The following eight biohorizons are recognized of both Sites 1150 and 1151 (Table T3; Fig. F4): (1) the LO of N. asanoi; (2) the LO of G. puncticulata; (3) the FO of G. inflata (modern form); (4) the FO of N. asanoi; (5) the LO of G. ikebei; (6) the FO of G. ikebei; (7) the LO of G. nepenthes; and (8) the LO of G. dehiscens. The stratigraphic order of the eight biohorizons is conformable in both present sites.
With respect to the diatom biostratigraphic data (Maruyama and Shiono, this volume) (Fig.
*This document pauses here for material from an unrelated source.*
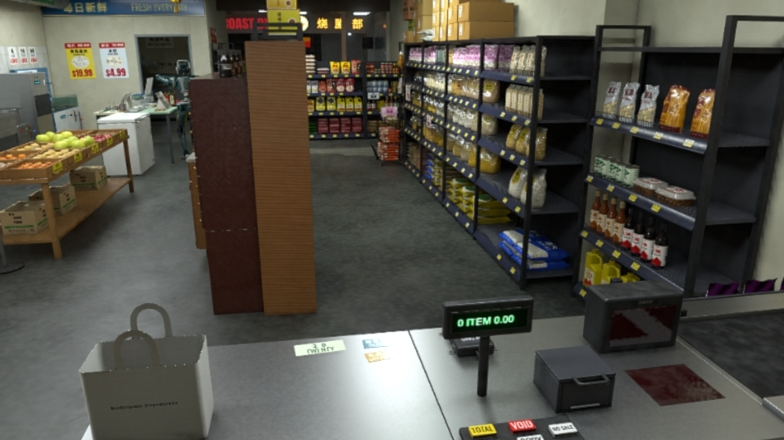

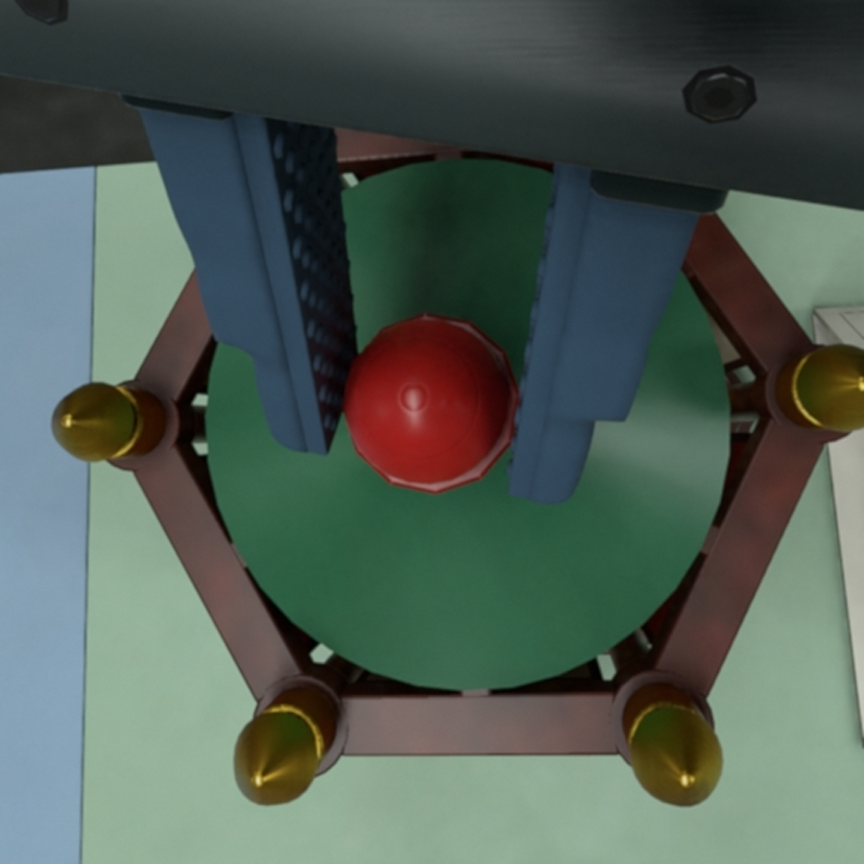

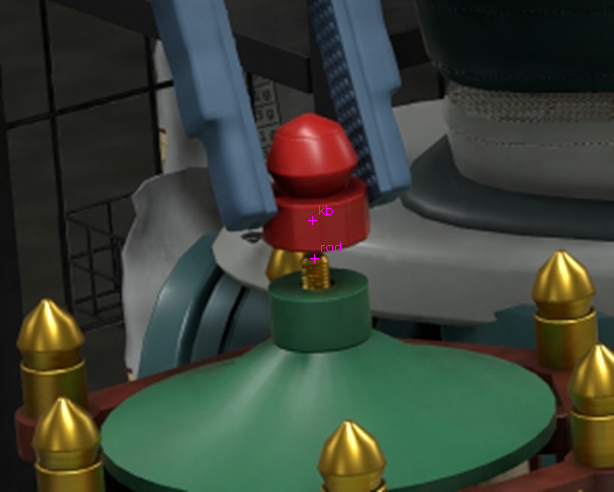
F4; Table T3), the eight planktonic foraminiferal biohorizons have no contradiction with diatom zonations at both sites: the LO of N. asanoi, the LO of G. puncticulata, and the FO of G. inflata (modern form) are located in the diatom Zone NPD 9. The FO of N. asanoi, the LO and FO of G. ikebei, and the LO of G. nepenthes are placed in the diatom Zone NPD 7B. The LO of G. dehiscens is located within the diatom Zone NPD 5D. We consider that these eight biohorizons are possibly synchronous in the Japan Trench region.
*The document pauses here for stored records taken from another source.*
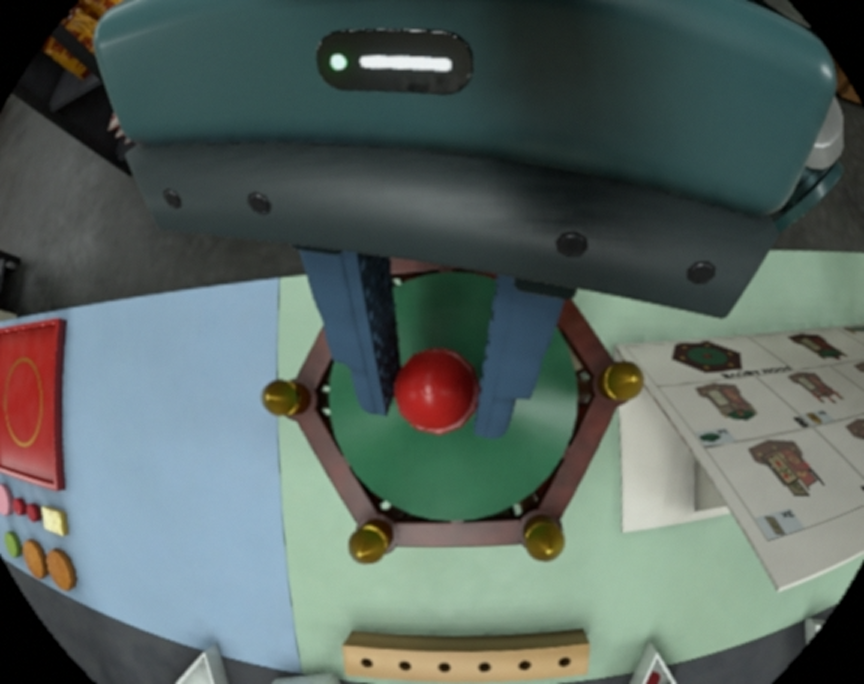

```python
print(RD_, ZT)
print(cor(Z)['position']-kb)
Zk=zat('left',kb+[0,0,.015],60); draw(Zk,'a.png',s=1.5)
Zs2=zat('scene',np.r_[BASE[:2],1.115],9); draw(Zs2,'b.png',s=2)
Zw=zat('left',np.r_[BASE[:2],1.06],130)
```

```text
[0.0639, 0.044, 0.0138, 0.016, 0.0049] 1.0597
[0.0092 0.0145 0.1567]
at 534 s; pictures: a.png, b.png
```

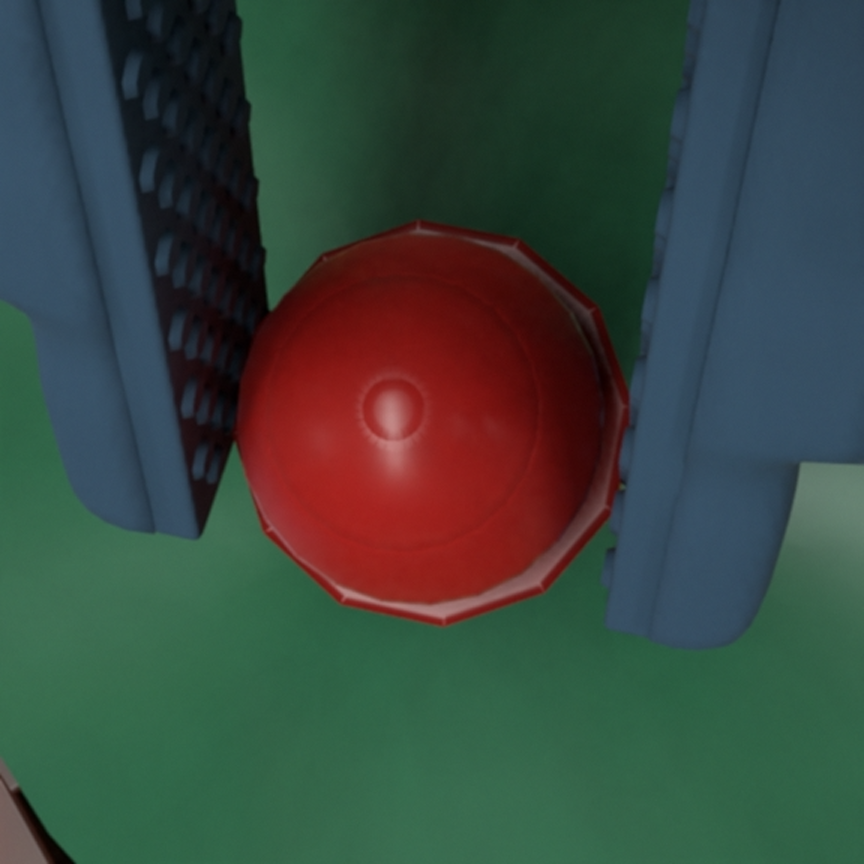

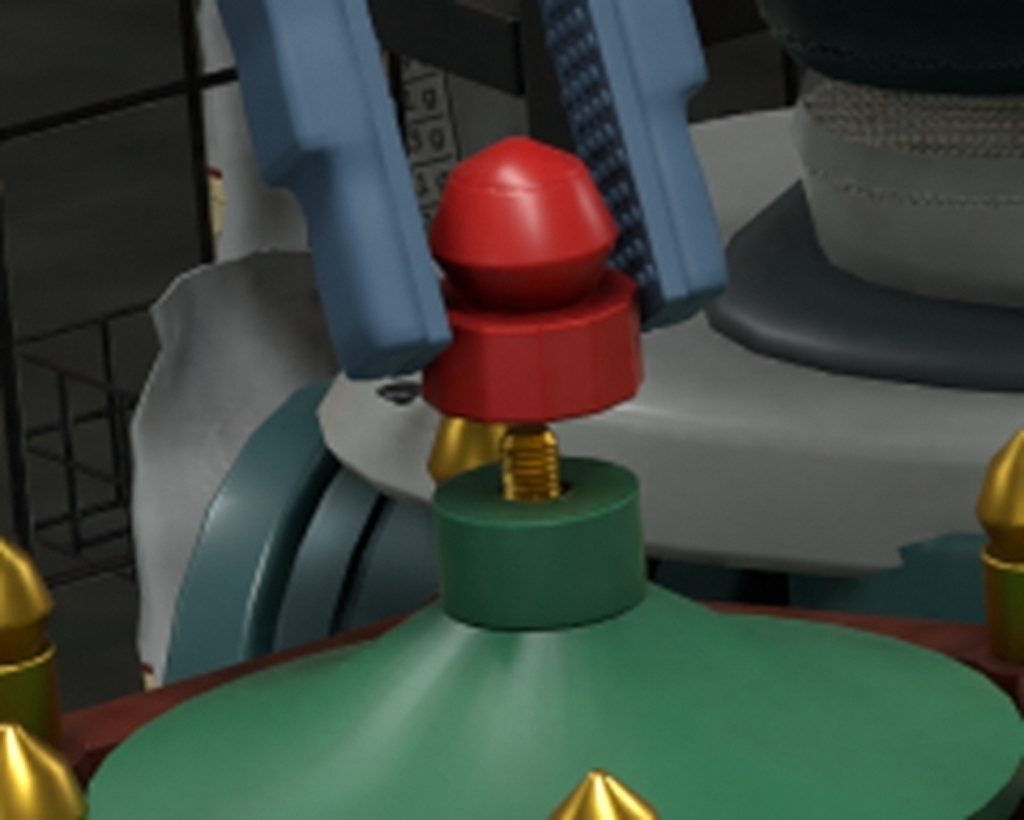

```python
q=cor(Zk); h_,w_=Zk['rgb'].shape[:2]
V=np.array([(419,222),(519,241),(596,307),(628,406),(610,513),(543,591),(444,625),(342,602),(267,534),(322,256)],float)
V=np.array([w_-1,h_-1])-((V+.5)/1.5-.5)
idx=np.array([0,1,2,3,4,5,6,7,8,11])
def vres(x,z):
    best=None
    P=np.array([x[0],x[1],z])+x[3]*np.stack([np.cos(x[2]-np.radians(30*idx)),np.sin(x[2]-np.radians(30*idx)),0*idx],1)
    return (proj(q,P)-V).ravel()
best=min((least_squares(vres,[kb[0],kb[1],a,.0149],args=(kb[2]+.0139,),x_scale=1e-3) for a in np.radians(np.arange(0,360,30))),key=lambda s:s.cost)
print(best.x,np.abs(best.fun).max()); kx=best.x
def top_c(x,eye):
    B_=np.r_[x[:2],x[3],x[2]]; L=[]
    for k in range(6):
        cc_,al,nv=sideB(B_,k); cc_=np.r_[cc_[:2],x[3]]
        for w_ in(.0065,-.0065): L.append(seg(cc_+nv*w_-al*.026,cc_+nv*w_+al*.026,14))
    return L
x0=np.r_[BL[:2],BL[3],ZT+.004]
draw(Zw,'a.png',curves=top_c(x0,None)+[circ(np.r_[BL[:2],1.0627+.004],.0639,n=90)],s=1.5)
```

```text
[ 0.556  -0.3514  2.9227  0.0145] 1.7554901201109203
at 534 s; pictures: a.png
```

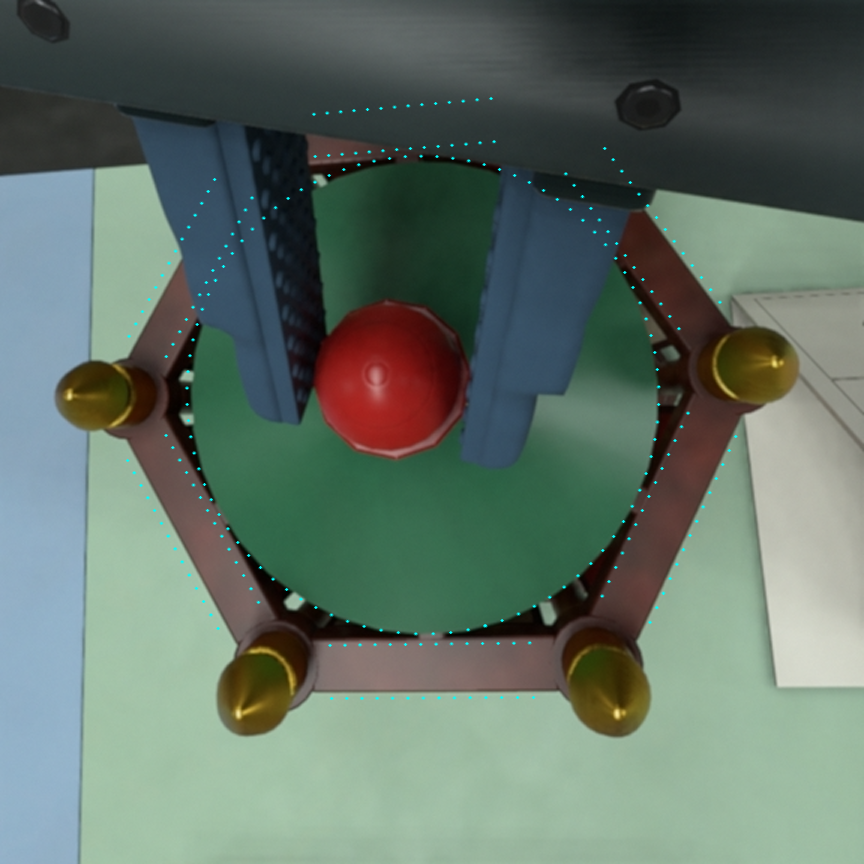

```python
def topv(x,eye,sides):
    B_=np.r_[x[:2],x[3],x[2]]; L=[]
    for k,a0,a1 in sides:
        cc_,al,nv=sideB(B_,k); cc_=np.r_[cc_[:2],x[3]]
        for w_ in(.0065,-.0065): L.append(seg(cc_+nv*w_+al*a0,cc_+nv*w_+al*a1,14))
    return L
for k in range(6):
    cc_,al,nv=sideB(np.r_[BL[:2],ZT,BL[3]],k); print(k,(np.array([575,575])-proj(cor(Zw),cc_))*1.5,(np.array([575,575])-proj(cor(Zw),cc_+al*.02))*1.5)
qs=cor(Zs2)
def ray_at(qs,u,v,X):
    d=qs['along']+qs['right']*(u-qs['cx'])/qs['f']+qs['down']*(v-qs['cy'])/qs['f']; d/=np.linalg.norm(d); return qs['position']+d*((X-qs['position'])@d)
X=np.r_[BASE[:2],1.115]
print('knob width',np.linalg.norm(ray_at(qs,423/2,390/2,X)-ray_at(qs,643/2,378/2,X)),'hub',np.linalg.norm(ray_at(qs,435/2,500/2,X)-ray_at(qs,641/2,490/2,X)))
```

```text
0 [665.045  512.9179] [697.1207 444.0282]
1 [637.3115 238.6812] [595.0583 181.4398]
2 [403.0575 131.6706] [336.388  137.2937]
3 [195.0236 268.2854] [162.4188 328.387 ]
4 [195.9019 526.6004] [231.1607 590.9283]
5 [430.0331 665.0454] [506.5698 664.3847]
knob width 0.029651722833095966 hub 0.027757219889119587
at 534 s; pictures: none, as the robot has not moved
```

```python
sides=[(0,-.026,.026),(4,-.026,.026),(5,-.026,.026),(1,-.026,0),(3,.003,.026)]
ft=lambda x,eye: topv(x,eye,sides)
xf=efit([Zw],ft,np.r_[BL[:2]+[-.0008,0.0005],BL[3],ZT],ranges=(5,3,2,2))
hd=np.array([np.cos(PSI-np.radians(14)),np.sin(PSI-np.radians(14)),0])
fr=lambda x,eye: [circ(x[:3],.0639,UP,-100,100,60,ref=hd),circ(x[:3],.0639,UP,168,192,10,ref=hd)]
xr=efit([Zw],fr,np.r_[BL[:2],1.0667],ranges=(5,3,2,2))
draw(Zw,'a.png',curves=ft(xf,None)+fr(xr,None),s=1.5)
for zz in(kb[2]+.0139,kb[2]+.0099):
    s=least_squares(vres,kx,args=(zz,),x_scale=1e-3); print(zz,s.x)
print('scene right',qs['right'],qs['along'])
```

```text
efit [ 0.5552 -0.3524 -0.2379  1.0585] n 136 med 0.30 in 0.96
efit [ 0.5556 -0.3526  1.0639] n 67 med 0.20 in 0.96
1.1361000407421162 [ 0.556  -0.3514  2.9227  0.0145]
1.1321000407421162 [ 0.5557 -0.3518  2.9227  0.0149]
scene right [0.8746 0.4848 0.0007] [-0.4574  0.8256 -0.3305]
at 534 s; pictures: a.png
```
Keller (1980) reported planktonic foraminiferal data from DSDP Sites 438 and 440, ~60 km northward of Site 1150. We correlated foraminiferal data from both Sites 1150 and 1151 with those of Hole 438A (40°38´N, 143°14´E, water depth = 1558 m) (Fig. F1), which have been stratigraphically well determined by the diatom biostratigraphy (Maruyama, 1984; Yanagisawa and Akiba, 1998). Stratigraphic distributions of planktonic foraminiferal species at Hole 438A are strongly discontinuous because of dissolution of foraminiferal tests and discontinuous coring. Despite these discontinuities, four of the eight biohorizons, namely, the FO of N. asanoi, the FO of G. ikebei, the LO of G. nepenthes, and the LO of G. dehiscens, show no contradiction in their stratigraphic relationships between the present sites and DSDP Hole 438A with respect to the diatom zonation.
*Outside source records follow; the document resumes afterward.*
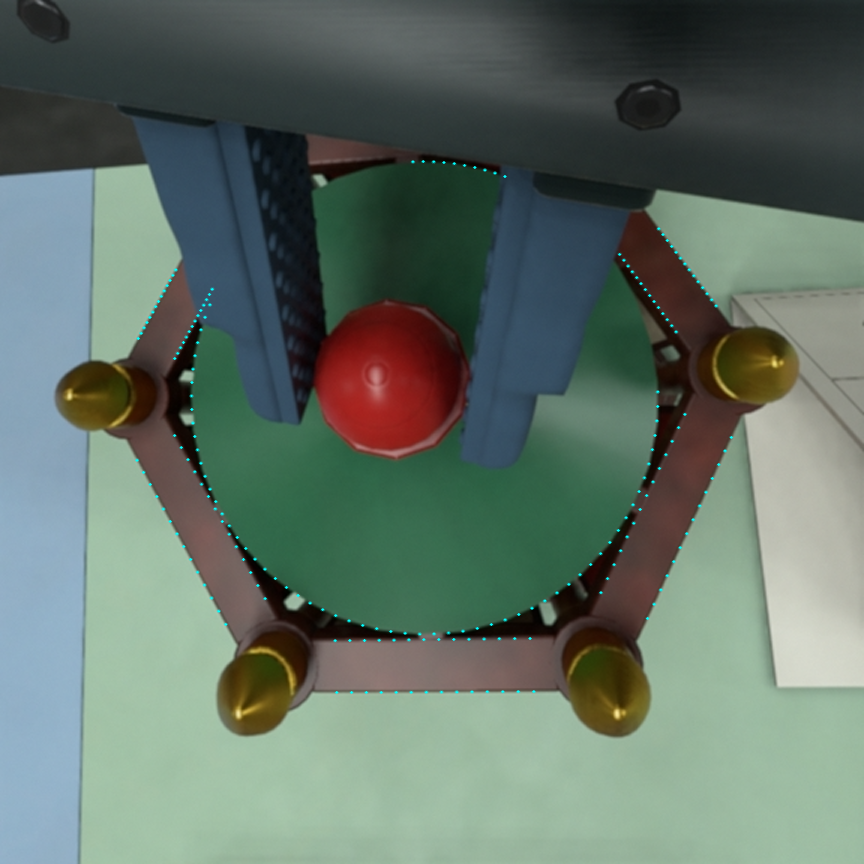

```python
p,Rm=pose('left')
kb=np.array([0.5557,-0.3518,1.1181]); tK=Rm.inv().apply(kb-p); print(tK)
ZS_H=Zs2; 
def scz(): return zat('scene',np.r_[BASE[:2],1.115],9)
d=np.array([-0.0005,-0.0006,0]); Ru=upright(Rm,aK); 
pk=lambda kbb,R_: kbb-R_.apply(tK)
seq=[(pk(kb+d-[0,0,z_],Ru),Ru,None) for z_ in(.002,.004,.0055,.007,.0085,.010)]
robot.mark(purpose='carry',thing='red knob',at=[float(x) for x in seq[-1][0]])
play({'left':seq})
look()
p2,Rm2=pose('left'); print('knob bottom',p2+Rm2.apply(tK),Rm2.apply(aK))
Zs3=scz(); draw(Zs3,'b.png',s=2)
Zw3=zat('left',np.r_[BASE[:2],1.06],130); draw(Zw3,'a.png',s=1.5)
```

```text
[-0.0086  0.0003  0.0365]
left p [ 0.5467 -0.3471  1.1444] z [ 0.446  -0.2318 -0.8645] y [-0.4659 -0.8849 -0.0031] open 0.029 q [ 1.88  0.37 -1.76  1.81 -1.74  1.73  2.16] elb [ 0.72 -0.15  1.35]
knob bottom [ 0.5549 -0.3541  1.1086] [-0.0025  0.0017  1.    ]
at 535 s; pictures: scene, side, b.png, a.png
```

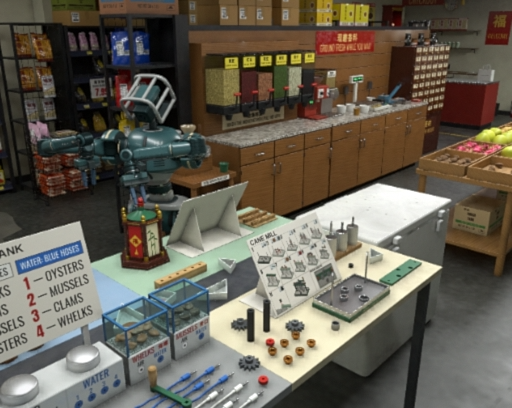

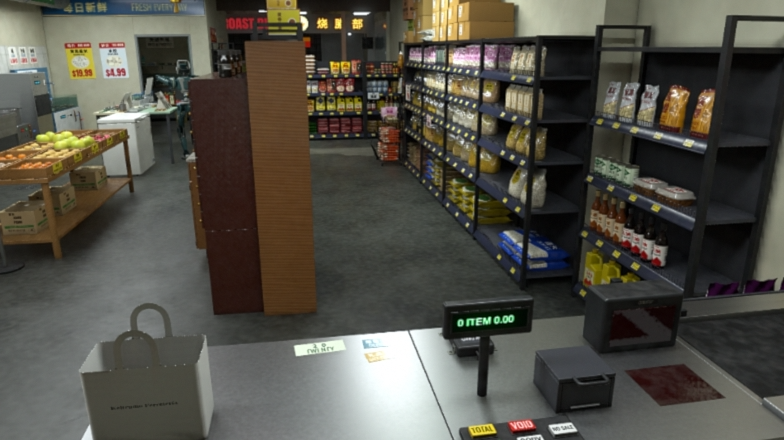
According to stratigraphic relationship between the foraminiferal and diatom data (Fig. F3; Table T3), it can be noticed that the LO of G. dehiscens in the Japan Trench region is significantly older than tropical to subtropical age compared to data of Berggren et al (1995a). At the present sites, the LO of G. dehiscens is placed within diatom Zone NPD 5D (9.2 to 10.0 Ma). At DSDP Hole 438A, G. dehiscens disappeared just below the boundary top of the Denticulopsis dimorpha Zone (NPD 5D), ~9.2 Ma (Maruyama, 1984; Yanagisawa and Akiba, 1998). This event is assigned to 5.80 Ma in tropical to subtropical regions (Berggren et al., 1995a). We consider that this biohorizon is a diachronous event related to a latitudinal climatic change. Oda et al. (1984) reported that the LO of G. dehiscens became progressively older from the equator to the mid-latitude region along the western Pacific margin. The LO of G. dehiscens is placed just below the Am-40 tuff dated at 8.5 ± 0.5 Ma by fission-track dating in the Boso Peninsula located at ~35°N (Oda, 1977; Tokuhashi et al., 2000). The similar trend of the LO of G. dehiscens is also observed on the eastern Pacific margin (Keller and Barron, 1981). The progressive equatorward restriction of the biogeographic province of G. dehiscens occurred during the late Miocene, and the LO of G. dehiscens ranges from 9.5 Ma at 40°S to 5.0 Ma at the equator (Spencer-Cervato et al., 1994).